After a quick exploration, I found that there are 3489 images in the training directory and 1022 images in the test directory, as indicated by the s2_images.zip file. However, the train.csv and test.csv files contain 11436 and 3384 image tifPath entries, respectively, which suggests a significant number of missing image files. So, we have 3489 and 1022 images from the train and test image directories, respectively, compared to the 11436 and 3384 image tifPath entries in the train.csv and test.csv files. The question now is whether we can extract additional images beyond the 3489 and 1022 provided in the s2_images.zip file to match the number of image tifPath entries in the CSV files (11436 and 3384). If the answer is yes, will this affect the final submission file from my model? Could there be an error when uploading? Do we need to submit the submission file with the exact shape of 1022 or 3384, or can it be of any shape?
valid question. thought the submission format only took ID and class?
You raised a valid concern.
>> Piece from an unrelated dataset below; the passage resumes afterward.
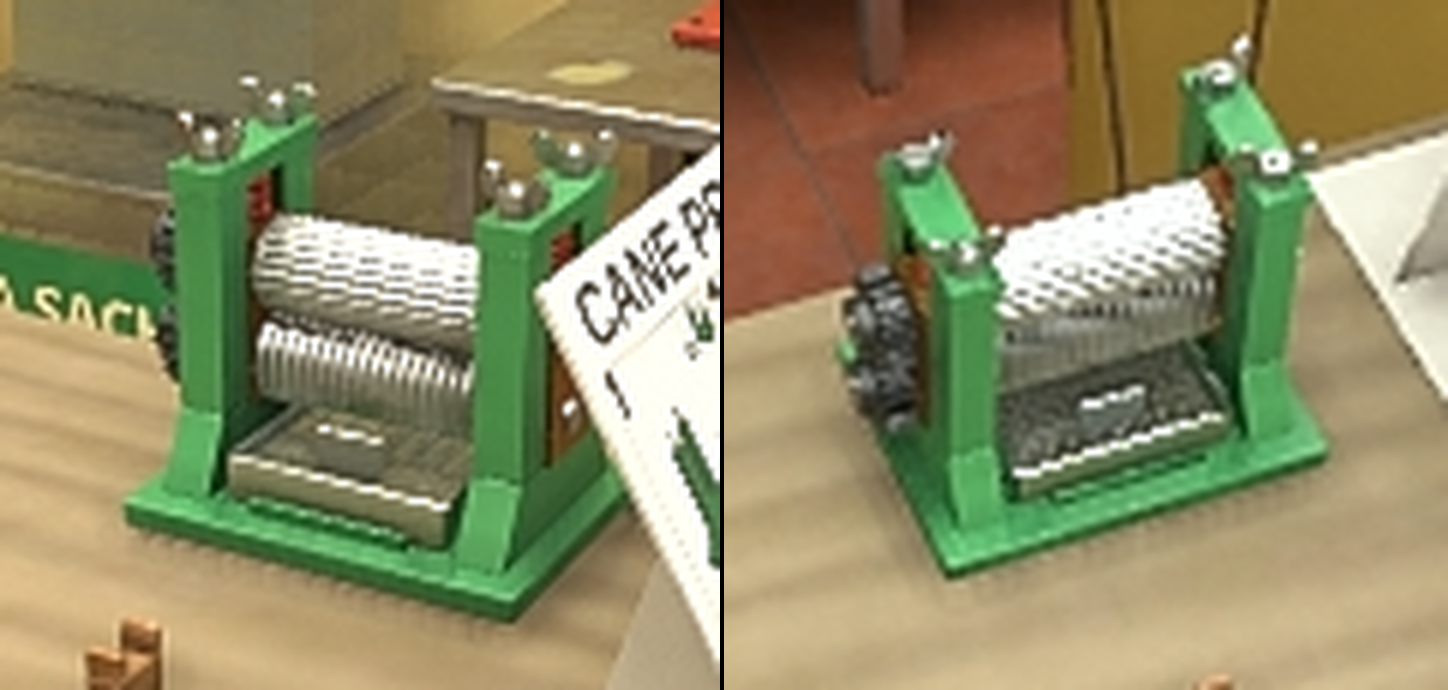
I noticed that in the provided images, about three months data were obtained for each ID. Also, the IDs in the test set and provided submission file differed from the ones provided in the previous files. Now, for most people who downloaded 12 months data using the previous file may find it hard to match the IDs in the previously released file. Probably, downloading more data would require using the bbox in the .tif images? 🤔
Yeah, @Gozie @nymfree, I think any submission file shape will be allowed since we are permitted to extract more images. Also, the generalization of the final solution is the most important factor here, because we're not restricting our solution to just 'Cote d'Ivoire', the current location. Our goal is to make the solution generalizable to all West African countries.
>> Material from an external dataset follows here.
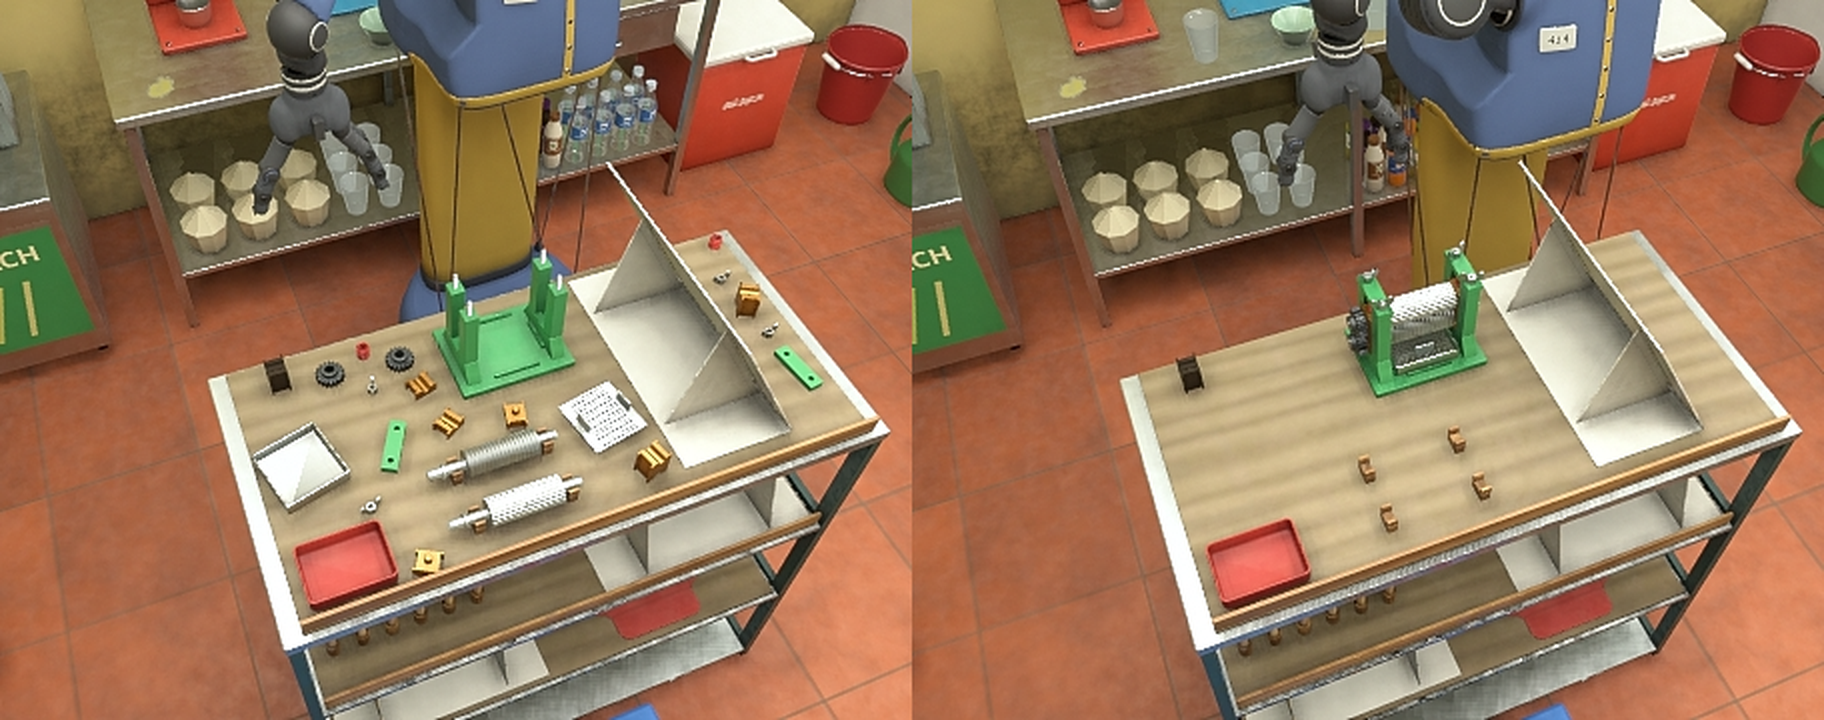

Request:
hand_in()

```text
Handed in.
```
In the original test.geojson and samplesubmission.csv we have 282 IDs. The provided S2 images are sampled once a month (a total of 12 months in 2024). 282 x 12 = 3384.
I think that one is free to sample S2 images as often as they want, but the final prediction would be done per region specified in test.geojson and each region corresponds to one ID. The final shape of the submission file should be 282x2. i.e., two columns, 282 rows.
Since the band values for months for the rainy months won't have such a big difference, you may try out filling the missing month values using linear interpolation.